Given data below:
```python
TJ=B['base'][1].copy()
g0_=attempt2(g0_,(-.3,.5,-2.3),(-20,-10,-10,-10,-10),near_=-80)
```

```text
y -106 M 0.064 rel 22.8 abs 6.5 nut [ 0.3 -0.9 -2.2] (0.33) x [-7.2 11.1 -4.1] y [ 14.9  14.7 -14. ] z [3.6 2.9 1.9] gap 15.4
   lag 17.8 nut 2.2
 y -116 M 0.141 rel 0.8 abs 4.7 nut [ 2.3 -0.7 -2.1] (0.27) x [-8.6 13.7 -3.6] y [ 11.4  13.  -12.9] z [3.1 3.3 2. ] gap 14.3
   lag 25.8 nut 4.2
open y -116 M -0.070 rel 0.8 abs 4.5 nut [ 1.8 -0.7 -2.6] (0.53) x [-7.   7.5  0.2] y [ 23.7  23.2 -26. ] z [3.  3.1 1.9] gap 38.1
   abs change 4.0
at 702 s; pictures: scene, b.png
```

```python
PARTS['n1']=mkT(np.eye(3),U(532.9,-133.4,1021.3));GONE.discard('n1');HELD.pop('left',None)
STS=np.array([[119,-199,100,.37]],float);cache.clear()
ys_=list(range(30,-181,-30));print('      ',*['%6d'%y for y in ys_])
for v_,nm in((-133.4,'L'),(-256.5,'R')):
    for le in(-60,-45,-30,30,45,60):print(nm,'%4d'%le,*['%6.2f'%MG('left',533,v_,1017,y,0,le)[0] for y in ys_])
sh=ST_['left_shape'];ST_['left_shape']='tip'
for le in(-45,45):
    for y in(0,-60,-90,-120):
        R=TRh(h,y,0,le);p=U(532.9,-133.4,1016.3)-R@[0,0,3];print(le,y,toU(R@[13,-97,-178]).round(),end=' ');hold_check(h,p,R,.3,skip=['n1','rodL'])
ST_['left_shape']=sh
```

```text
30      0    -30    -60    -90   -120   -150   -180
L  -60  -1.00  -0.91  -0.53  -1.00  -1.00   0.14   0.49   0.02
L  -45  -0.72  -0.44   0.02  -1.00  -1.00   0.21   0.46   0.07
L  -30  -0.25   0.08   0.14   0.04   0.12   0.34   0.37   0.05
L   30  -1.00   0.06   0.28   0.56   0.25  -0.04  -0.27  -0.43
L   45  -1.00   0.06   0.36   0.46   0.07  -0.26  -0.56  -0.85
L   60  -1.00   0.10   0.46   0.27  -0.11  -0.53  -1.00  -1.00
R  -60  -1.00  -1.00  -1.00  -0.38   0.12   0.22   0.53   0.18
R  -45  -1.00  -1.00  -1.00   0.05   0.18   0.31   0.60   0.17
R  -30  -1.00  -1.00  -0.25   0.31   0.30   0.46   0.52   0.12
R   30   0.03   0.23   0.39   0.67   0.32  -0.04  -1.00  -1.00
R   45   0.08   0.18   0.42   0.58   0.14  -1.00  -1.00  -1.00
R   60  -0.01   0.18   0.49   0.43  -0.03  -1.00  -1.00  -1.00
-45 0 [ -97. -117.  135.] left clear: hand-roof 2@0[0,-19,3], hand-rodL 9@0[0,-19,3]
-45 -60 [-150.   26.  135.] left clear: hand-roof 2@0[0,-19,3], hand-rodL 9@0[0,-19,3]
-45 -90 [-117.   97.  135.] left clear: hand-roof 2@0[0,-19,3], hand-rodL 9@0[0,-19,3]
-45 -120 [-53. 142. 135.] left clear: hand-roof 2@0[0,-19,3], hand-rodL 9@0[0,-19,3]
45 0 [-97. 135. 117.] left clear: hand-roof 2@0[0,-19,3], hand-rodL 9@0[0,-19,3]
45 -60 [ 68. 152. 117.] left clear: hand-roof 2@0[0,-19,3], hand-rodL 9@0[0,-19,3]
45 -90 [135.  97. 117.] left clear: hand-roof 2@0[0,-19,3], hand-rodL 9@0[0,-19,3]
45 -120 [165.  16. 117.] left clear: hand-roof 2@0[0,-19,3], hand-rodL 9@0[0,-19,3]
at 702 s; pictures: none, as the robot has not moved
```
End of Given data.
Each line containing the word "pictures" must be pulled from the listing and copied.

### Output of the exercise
at 702 s; pictures: scene, b.png
at 702 s; pictures: none, as the robot has not moved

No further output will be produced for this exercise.